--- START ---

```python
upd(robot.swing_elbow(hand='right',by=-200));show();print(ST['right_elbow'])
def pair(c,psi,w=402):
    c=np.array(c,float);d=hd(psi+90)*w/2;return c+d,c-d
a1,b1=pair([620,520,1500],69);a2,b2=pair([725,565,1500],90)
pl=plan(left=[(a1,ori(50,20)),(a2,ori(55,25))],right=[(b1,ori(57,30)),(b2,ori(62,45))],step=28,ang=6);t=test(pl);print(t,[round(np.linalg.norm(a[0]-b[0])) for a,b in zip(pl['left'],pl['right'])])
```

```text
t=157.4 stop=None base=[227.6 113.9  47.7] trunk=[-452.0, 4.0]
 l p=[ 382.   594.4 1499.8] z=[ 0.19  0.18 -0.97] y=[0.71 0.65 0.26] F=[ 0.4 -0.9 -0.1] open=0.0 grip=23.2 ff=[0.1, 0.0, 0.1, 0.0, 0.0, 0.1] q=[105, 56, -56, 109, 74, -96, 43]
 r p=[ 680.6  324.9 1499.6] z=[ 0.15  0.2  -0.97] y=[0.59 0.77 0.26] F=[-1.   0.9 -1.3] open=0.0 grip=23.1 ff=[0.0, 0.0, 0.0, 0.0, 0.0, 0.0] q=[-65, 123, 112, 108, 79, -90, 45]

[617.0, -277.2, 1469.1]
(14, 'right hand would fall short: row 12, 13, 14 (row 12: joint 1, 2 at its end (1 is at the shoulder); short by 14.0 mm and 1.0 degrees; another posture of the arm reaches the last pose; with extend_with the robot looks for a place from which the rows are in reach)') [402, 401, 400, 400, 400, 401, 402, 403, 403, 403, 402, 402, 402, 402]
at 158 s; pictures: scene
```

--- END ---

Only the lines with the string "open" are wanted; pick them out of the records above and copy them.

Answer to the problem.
 l p=[ 382.   594.4 1499.8] z=[ 0.19  0.18 -0.97] y=[0.71 0.65 0.26] F=[ 0.4 -0.9 -0.1] open=0.0 grip=23.2 ff=[0.1, 0.0, 0.1, 0.0, 0.0, 0.1] q=[105, 56, -56, 109, 74, -96, 43]
 r p=[ 680.6  324.9 1499.6] z=[ 0.15  0.2  -0.97] y=[0.59 0.77 0.26] F=[-1.   0.9 -1.3] open=0.0 grip=23.1 ff=[0.0, 0.0, 0.0, 0.0, 0.0, 0.0] q=[-65, 123, 112, 108, 79, -90, 45]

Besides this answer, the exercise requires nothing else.